Women and girls have been the worst victims of the situation. They hoof long distances looking for the liquid, eating into work or school time.

Besides water and sanitation issues, accessing a house in Chinsapo or Mtandire is dreary. One has to weave through clumpy houses, zigzagging through pubs, churches and video showrooms. Pavements are webbed, roads bumpy and dusty.

Group Village Headman (GVH) Banda of Chinsapo said the state of roads in his area is hampering development activities.

“In our daily lives we need to eat but accessing Admarc [Agriculture Development Marketing Corporation] is hard because of poor and impassable roads. It’s even harder to find transport when somebody is sick or during death,” he said.

Ccode Assistant Project Manager Gerald Chihana says once the informal settlement upgrading works complete, the two townships will have better roads and improved sanitary conditions and access to clean water.

“We expect the upgraded roads to improve drainage systems such that water will no longer flood neighbourhoods or dump debris in people’s compounds,” said Chihana.

Nkhambule shared Chihana’s expectations. The drainage will cushion the neighbourhoods from destructive runoffs. Children will go to school even after heavy downpours. Water sources will also be convenient and protected.
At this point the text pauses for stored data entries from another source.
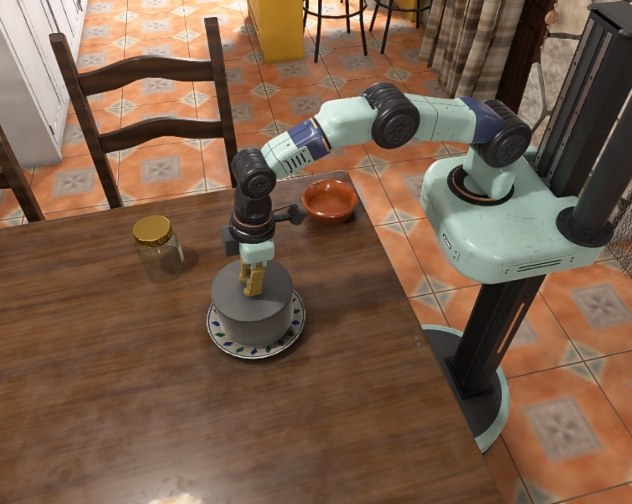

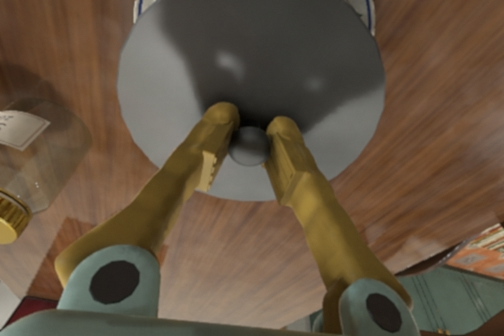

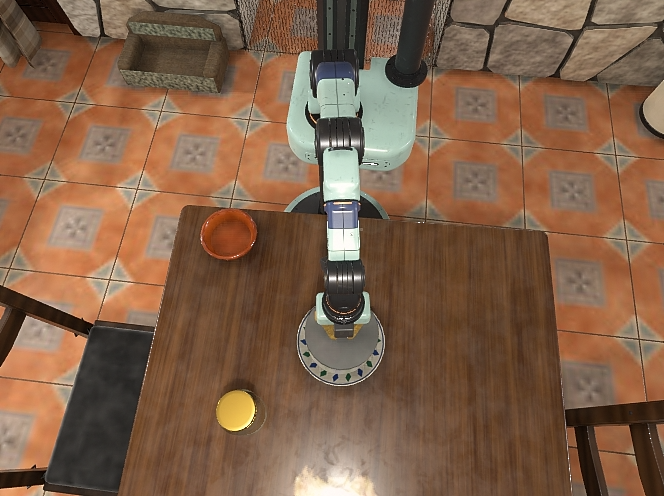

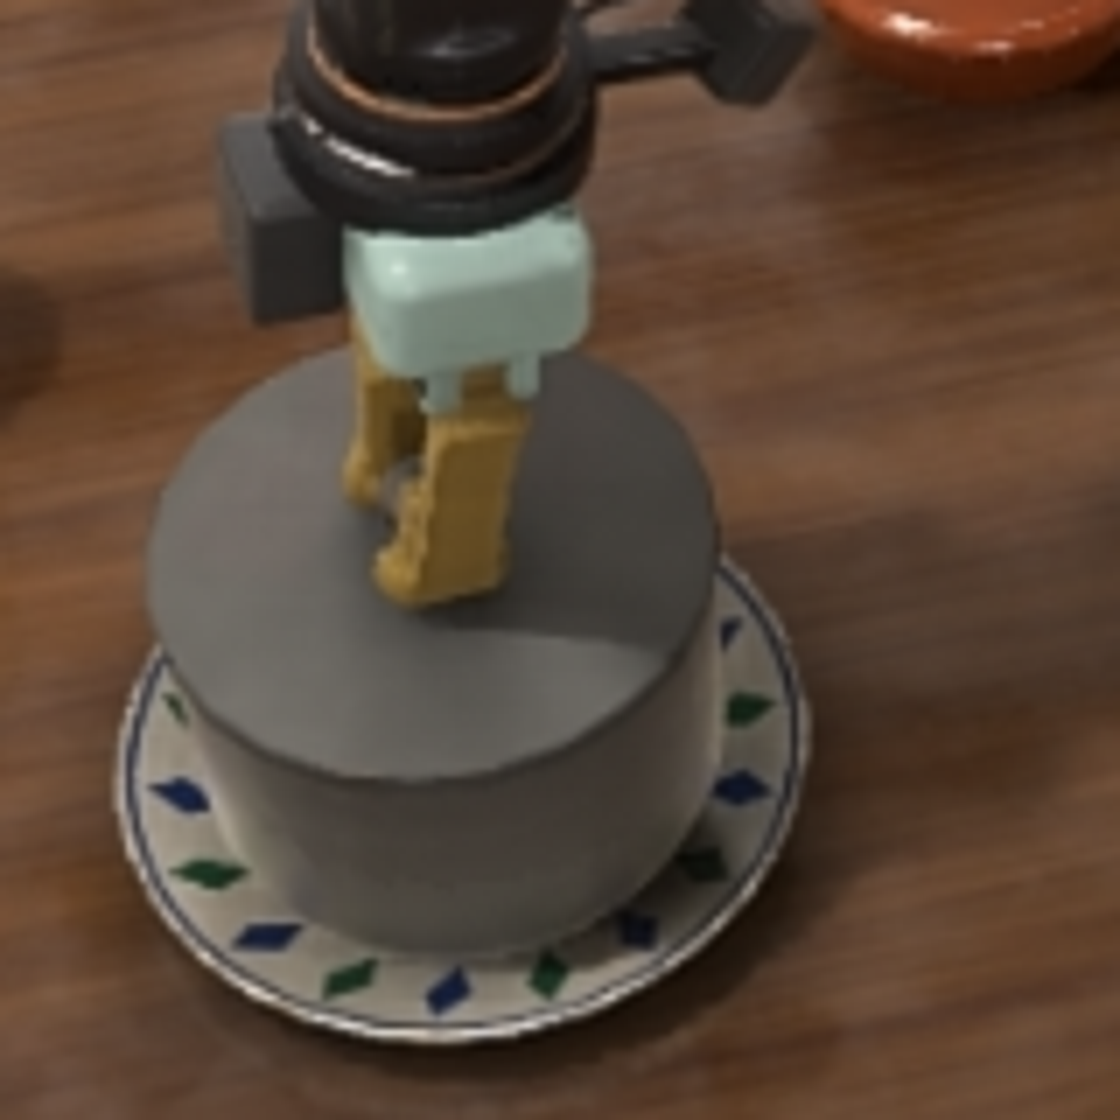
This should drive the MDG target of universal access to safe water and basic sanitation whose benefits go beyond health sector.

ONE estimates that meeting this target would reduce child deaths by 203,000; enhance school days by 270 million and help sub-Sahara African governments save about 12 percent of their annual public health expenditure.

In the immediate, the benefit of the Ccode project is that it is tapping local human resource, not voluntarily but on wage. Each pockets K800 per day, more than double the recommended daily wage of K371.


For people of Mtandire and Chinsapo to maximise utility of the K97million package, they ought to look at how their society was knifed apart, neglected.